Nun wurde das aber nichts mit dem in der Sicht dieser Kreise einzig möglichen "Siegfrieden".
Die Nach-Weltkriegszeit glich daher in vielerlei Hinsicht einem brodelnd revolutionären Kessel.
Eine Folgewirkung, Freidenkertum blieb nicht nur auf elitäre Kreise beschränkt. Auch die verachteten "Proleten" nahmen zusehend diesen Impetus auf.
Ein diesbezüglicher (nunmehr selbstständiger) Freidenkerverband soll 1920 schon 60.000 Mitglieder gehabt haben. Da konnten die elitären Herren vom Monistenbund, angesichts solcher Zahlen, schon mal vor Neid erblassen.

Ein Verband wirft auch Funktionärsposten ab. Darauf waren und sind ja einige Herrschaften sei eh und je besonders scharf.

Aber o weh, dass Missgeschick naht in Deutschland in Form der herannahenden Inflation. Letztere vernichtete ja erhebliche Werte.

Und auch die neuen Verbandsfunktionäre mussten hart mit dieser Sachlage kämpfen.
Da kam ihnen der rettende Einfall.
Ein zweites Standbein müsse her. Gesagt - getan. Ergo wurde aus dem Freidenkerverband nunmehr ein Verband für Freidenker und Feuerbestattung.
Solch einen Feuerbestattungsverein gab es zwar vordem schon, namentlich in Berlin (wohl seit 1905). Der indes dümpelte in der Bedeutngslosigkeit so vor sich hin.
Einen wesentlichen Schub erfuhr die Freidenkerszene durch die Einführung von Kirchensteuern, zum Anfang der Weimarer Republik. Als Aquivalent dass die Kirchen nun keine Staatskirchen mehr sein sollten, wurden ihnen diese Steuern zugebilligt. Das hat dann so manchen aufwachen lassen, der sich dann seine nicht mehr Kirchenfrommen Gedanken zu dieser neuen Steuer machte. Profitieren tat davon ohne Zweifel die Freidenkerszene. Und auch der Feuerbestattungsverein wurde damit vom Nischendasein, zusehends ins Rampenlicht katapultiert.
An unsterblichen Seelen glauben Freidenker ohnehin nicht; ergo haben sie auch keine prinzipiellen Berührungsängste gegenüber der Feuerbestattung.
Wie das so mit dem Ende ist, auch dem eigenen, daran denkt wohl niemand gern. Aber in der Sicht der großen Masse jenes Verbandes, lag die Einlösung diesbezüglicher Policen für den Bedarfsfall, ohnehin in einer späteren Zukunft. Und siehe da, bis dahin kamen erkleckliche Summen, nicht zuletzt via des genannten zweiten Standbeines zusammen.
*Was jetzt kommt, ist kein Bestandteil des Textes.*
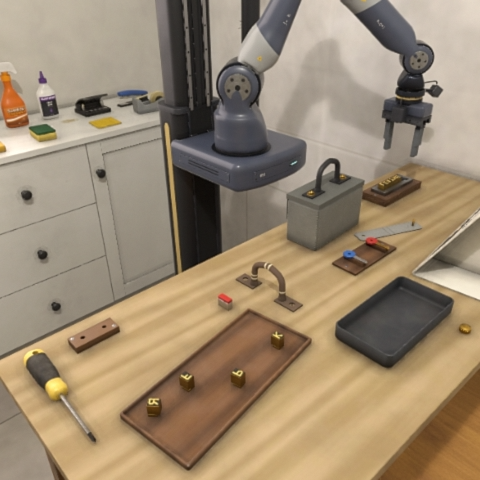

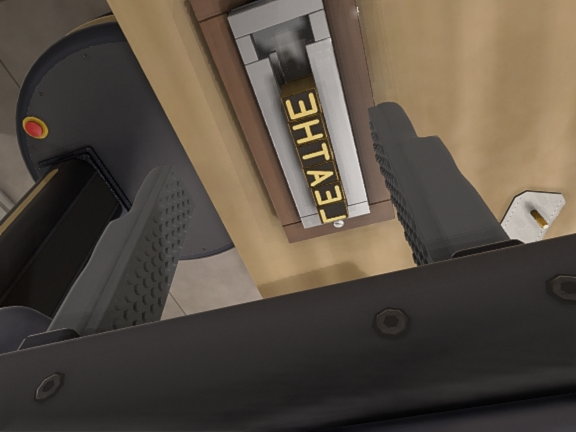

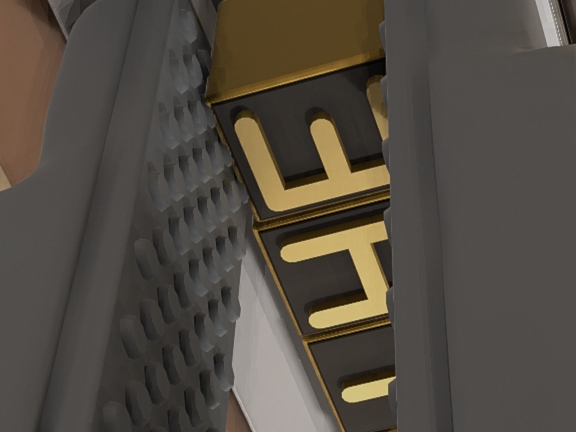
Zitat aus einer thematischen Studie von Jochen-Christoph Kaiser:

"Der VFF verdankte seine stürmische Entwicklung bis 1930 nicht dem politischen Atheismus, sondern allein der Attraktiviät seiner Konkurrenzlos günstigen Versicherungsbedingungen."

http://books.google.de/books?ei=ditNToLxIPL74QTQ38TIBw&ct=result&id=6HGyAAAAIAAJ&dq=jochen+christoph+kaiser&q=Konkurrenzlos+g%C3%BCnstigen+Versicherungsbedingungen

Aber wie gesagt, es gab auch die Inflation.Und in rückblickender Betrachtung konstatieren Kahl/Wernig in ihrer Freidenkerstudie. Jene Inflation vernichtete auch die bis dahin angesammelten Geldbeträge der Feuerbestattungskasse. Indes vergleicht man die Vermögenszahlen, welche da für jenen Verband zum Ende der Weimarer Republik genannt werden, hat man sich dann doch wohl finanziell prächtigst wieder erholt.

Die Kirchen konnten sich indirekt auch freuen. Jener Verband war ja so mit seiner Feuerbestattung beschäftigt, dass er für seine Ursprungsanliegen, der Religionskritik, kaum noch Muße und Zeit hatte, und diesbezüglich zum zahnlosen Tiger mutierte.
Namentlich eher kommunistisch orientierte Kreise spielten dieses Spiel dann allerdings, auf Dauer nicht mit. Sie separierten sich deshalb vom VFF. Aber das war schon eher zum Ende der Weimarer Republik, zeitlich eingeordnet.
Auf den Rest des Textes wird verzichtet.